While it is true that Sunak is coming under pressure, even from his own MPs, over the relative paucity of help for the self-employed, and will probably act on that next week, I think McDonnell has judged the public mood wrongly, and O’Grady and McCluskey have got it right.

This isn’t just about sounding good and engaging in bipartisan reasonableness, though. The measures themselves seem the right ones, and Sunak seems to know what he is doing; the policy detail is the work of heroic Treasury officials, but it helps to have a political leader who understands it.

When Sunak was promoted in February, there was a lot of talk about how he would be a mere pawn of Dominic Cummings and the prime minister, but that was never likely. The Treasury is a powerful department that cannot be run from No 10, and in a crisis, it becomes more powerful still – whoever the chancellor’s political advisers are.

What was most striking about Friday’s news conference, though, was Sunak’s final paragraph, in which he seemed to find the words that the prime minister could not: “We want to look back on this time and remember how we thought first of others and acted with decency,” he said.

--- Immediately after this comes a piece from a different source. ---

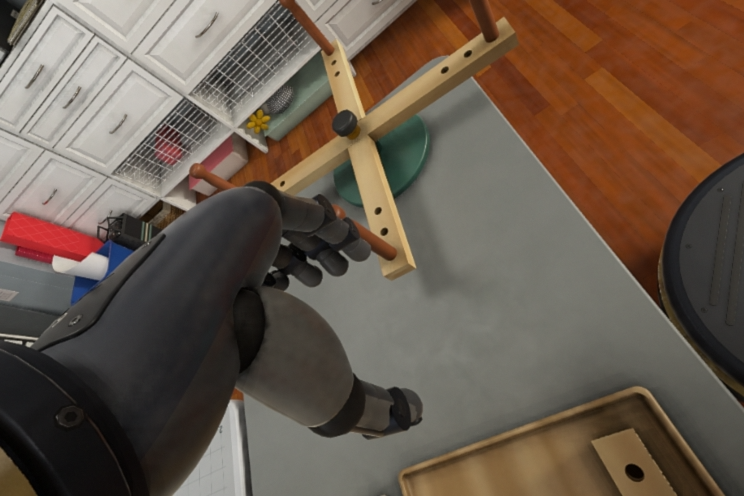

There is a divisiveness about Johnson that he cannot overcome. Even if he had matched the stature of his hero Winston Churchill in the past few days, a large part of public opinion would not have given him any credit. Hard Remainers will never forgive him for Brexit, and see him through that prism. Opinion polls this week suggesting that more of the public approve of his handling of the crisis than disapprove have been hailed by his equally partisan supporters as evidence that his critics have misjudged the national mood.

There is some truth in that, but Johnson is no Churchill. I have recently been looking through the earliest opinion polling in Great Britain, which started with Gallup in 1937. The figures for Churchill during the war are extraordinary. Gallup asked this question often: “In general, do you approve or disapprove of Mr Churchill as prime minister?” The figures for “approve” were between 82 and 93 per cent.

Compared with that, the 47 per cent who say Johnson has handled the coronavirus outbreak “well”, against the 38 per cent who say “badly”, is, well, lower.

Of course, it is too early to make any definite predictions about Johnson and his future, or indeed Sunak and his. Although Sunak has made an impressive start in the second most important job in government, he is inexperienced and there may be hard times and hard decisions ahead. So far, all he has had to do is announce that he is giving away vast amounts of money paid for on the never-never, whereas Johnson has had to tell people some of their loved ones will die.

Sunak’s later decisions may involve sharing out economic pain rather than trying to alleviate it. And Johnson has shown, in a long career at or near the political front line, that he has good judgement. You could call it low cunning if you don’t like him, and you could point out that he has sometimes been lucky – I still don’t know into which category to put Jo Swinson’s decision to give him a general election in December – but he is still in 10 Downing Street.

I wouldn’t bet against him still being there, with Sunak by his side, when all this is over.